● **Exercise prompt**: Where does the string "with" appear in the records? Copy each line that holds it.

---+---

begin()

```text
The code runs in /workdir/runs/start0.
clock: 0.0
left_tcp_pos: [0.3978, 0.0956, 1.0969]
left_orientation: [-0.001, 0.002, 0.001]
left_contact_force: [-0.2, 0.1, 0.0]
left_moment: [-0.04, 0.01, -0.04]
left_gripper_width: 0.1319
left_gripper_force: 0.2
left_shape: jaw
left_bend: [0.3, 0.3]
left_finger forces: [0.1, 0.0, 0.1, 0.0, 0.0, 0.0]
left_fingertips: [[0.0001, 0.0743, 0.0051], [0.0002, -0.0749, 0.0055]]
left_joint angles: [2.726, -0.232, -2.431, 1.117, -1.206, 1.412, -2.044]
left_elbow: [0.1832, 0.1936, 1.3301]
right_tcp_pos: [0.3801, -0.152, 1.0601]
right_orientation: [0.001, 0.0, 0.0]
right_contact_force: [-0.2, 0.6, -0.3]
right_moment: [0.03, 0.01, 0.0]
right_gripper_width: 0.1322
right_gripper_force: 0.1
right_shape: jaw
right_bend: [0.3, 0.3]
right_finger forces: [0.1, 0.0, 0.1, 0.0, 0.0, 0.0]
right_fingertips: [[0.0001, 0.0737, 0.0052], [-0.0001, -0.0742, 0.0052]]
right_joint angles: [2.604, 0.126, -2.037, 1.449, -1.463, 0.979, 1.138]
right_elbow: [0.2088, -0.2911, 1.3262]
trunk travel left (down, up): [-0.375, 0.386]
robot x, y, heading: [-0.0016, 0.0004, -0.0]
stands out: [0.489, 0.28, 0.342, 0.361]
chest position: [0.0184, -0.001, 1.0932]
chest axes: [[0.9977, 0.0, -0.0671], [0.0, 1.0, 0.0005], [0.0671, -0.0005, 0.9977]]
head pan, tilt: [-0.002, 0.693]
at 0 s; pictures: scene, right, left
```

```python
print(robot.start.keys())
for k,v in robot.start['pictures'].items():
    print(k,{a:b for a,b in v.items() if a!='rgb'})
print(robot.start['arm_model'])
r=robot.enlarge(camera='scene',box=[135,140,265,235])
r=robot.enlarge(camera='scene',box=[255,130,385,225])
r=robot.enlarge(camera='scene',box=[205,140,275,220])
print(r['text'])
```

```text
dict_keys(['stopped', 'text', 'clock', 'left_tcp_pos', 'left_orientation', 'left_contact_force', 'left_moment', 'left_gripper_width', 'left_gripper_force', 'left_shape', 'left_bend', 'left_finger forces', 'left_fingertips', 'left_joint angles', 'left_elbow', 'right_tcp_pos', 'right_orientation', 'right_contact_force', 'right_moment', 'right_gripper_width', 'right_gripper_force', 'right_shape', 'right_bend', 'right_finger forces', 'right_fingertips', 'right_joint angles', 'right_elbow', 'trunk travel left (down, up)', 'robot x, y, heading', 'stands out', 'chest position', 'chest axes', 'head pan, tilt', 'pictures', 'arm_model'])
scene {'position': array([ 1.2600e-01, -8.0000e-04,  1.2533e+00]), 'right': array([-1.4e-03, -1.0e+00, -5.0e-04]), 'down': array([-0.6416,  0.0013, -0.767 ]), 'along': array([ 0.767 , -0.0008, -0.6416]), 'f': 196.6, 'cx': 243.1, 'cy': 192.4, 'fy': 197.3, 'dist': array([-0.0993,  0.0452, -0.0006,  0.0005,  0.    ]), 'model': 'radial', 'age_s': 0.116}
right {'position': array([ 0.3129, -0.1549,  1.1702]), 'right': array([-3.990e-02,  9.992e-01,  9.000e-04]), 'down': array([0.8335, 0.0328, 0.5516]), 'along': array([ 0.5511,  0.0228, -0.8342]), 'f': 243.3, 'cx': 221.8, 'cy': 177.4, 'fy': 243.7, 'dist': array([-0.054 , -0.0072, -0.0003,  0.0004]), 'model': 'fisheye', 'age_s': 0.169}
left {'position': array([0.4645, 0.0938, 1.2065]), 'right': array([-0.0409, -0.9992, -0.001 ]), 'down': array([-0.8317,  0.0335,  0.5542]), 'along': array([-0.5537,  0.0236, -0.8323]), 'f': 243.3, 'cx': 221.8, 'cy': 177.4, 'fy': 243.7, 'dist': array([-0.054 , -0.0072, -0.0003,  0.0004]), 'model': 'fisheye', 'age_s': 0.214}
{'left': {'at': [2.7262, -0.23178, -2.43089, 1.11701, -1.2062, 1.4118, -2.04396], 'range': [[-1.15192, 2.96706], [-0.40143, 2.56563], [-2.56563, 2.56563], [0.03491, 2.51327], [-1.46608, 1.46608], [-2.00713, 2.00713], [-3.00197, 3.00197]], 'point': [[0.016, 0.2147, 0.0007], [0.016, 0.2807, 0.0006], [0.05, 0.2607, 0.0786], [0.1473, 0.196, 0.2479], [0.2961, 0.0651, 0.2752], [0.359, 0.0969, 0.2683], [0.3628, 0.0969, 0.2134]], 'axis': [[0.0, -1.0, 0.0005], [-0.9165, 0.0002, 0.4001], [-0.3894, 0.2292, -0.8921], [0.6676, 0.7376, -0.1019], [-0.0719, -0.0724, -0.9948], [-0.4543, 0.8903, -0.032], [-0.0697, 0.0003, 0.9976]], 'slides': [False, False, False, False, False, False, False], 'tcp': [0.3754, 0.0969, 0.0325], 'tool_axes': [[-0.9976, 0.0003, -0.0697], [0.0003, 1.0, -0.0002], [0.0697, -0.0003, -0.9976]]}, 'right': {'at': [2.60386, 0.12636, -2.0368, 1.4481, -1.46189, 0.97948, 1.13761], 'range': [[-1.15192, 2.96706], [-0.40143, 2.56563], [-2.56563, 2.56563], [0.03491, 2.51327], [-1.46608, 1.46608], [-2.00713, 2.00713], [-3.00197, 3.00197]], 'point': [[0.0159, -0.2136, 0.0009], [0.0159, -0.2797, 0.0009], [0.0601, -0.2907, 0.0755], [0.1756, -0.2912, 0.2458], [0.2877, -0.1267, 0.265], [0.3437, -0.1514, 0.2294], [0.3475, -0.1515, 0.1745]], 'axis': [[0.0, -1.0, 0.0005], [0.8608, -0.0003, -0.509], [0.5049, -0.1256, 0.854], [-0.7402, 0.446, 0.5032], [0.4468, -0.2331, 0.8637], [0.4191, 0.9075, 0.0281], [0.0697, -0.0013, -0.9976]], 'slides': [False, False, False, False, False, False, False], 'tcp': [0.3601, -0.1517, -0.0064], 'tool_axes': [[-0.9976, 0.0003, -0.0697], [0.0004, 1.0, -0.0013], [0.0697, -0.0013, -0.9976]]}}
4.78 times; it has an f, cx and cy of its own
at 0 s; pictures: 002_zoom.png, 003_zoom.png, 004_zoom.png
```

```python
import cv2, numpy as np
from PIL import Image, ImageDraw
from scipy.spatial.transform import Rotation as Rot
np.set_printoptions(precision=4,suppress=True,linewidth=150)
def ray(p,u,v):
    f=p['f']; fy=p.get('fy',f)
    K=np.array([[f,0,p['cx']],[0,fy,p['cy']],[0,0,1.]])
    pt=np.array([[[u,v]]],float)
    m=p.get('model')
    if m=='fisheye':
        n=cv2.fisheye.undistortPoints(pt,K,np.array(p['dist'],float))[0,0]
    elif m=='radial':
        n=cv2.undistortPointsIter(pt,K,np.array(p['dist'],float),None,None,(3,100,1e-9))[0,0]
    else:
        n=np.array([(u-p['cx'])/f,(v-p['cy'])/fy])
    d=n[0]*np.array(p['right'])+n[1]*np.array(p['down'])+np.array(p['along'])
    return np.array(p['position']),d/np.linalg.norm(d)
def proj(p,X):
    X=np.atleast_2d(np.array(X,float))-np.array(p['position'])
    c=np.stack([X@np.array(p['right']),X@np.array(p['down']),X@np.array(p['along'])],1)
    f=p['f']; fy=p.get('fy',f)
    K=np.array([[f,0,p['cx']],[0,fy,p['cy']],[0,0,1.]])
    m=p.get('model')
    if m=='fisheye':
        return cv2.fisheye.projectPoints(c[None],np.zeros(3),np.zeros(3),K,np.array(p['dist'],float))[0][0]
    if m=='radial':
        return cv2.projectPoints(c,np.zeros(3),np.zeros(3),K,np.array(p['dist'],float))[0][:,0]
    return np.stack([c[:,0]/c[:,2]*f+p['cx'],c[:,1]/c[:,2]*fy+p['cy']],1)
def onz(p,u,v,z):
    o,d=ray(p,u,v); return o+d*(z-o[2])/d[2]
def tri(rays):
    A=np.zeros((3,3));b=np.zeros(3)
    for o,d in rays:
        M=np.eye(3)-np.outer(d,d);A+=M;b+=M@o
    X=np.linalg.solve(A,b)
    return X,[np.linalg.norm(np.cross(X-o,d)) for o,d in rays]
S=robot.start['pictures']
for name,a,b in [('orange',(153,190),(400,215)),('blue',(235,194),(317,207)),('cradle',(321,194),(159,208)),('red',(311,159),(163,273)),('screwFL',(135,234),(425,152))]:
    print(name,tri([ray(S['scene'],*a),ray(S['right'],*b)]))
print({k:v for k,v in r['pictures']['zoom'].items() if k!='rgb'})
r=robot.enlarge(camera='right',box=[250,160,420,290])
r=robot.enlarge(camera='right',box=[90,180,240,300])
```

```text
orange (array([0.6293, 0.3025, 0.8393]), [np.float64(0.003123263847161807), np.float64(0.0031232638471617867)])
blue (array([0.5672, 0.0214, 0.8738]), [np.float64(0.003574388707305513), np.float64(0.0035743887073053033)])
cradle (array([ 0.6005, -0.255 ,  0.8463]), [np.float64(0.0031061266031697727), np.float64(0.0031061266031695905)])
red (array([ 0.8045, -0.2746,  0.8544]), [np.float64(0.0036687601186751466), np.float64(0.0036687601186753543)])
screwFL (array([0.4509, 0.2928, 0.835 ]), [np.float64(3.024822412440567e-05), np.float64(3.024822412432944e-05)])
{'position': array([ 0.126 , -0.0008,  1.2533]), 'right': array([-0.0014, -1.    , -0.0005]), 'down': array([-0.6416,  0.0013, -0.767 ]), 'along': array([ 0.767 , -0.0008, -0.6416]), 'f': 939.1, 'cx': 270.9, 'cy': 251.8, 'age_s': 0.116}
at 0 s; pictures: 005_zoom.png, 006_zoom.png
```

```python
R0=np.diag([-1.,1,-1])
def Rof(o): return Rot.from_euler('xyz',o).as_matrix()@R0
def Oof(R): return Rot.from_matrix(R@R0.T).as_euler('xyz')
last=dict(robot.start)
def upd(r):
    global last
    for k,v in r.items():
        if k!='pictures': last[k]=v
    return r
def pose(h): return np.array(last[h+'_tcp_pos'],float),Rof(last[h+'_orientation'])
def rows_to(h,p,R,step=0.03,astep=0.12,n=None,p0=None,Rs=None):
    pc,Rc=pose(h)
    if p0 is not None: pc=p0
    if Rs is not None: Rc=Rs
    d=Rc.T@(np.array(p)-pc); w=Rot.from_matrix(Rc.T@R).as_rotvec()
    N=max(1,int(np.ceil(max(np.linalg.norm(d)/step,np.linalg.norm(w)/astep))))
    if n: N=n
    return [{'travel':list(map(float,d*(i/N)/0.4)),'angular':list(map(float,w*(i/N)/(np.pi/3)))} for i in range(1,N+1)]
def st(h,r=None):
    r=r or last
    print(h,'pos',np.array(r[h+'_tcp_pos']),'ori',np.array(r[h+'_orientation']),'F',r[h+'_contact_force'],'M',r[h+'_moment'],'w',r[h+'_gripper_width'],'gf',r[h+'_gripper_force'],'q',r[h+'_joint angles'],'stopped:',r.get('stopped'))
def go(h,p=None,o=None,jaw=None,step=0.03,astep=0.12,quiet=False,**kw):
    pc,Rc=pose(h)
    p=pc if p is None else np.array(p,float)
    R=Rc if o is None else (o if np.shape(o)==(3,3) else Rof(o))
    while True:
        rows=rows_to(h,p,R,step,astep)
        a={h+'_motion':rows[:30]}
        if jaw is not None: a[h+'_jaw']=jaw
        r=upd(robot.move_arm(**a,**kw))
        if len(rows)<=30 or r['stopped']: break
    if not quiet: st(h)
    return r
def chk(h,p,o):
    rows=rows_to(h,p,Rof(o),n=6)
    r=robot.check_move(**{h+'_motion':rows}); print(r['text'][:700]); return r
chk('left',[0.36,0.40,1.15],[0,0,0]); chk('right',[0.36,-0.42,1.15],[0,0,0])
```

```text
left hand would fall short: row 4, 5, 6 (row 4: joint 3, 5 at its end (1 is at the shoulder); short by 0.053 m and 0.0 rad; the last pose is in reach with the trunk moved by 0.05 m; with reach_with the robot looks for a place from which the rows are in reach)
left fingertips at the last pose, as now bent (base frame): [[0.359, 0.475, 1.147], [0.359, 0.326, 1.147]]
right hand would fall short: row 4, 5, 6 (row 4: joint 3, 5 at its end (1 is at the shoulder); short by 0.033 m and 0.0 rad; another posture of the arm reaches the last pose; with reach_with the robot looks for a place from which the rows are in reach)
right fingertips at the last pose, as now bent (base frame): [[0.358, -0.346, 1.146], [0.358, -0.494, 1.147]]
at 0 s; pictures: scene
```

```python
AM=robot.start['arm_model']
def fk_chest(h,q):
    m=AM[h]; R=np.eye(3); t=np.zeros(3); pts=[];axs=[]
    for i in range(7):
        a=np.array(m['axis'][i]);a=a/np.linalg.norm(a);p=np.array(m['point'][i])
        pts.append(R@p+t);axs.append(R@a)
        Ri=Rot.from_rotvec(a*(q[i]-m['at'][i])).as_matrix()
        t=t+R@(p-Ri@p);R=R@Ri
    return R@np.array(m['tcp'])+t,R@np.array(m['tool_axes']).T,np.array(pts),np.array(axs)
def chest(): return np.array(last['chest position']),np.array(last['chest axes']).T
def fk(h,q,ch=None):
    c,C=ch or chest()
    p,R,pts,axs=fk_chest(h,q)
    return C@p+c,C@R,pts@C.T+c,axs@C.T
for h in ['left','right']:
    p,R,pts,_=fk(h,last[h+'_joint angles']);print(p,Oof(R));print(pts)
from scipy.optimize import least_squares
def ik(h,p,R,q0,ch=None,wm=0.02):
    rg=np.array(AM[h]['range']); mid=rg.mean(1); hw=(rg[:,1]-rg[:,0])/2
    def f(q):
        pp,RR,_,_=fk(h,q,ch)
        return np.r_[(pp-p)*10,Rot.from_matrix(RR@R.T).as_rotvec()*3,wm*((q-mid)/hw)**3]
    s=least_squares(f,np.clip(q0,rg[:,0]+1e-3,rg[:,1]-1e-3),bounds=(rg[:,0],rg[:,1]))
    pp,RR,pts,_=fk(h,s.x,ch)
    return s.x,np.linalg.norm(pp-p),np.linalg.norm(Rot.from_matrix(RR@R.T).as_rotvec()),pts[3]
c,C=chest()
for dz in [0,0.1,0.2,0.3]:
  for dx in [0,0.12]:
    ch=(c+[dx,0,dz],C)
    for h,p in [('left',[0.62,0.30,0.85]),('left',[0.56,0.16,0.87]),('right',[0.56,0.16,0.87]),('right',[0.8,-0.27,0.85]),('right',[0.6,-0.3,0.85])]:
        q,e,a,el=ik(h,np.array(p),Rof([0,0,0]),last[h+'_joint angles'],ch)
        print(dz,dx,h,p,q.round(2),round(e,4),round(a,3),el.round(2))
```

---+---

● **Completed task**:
left hand would fall short: row 4, 5, 6 (row 4: joint 3, 5 at its end (1 is at the shoulder); short by 0.053 m and 0.0 rad; the last pose is in reach with the trunk moved by 0.05 m; with reach_with the robot looks for a place from which the rows are in reach)
right hand would fall short: row 4, 5, 6 (row 4: joint 3, 5 at its end (1 is at the shoulder); short by 0.033 m and 0.0 rad; another posture of the arm reaches the last pose; with reach_with the robot looks for a place from which the rows are in reach)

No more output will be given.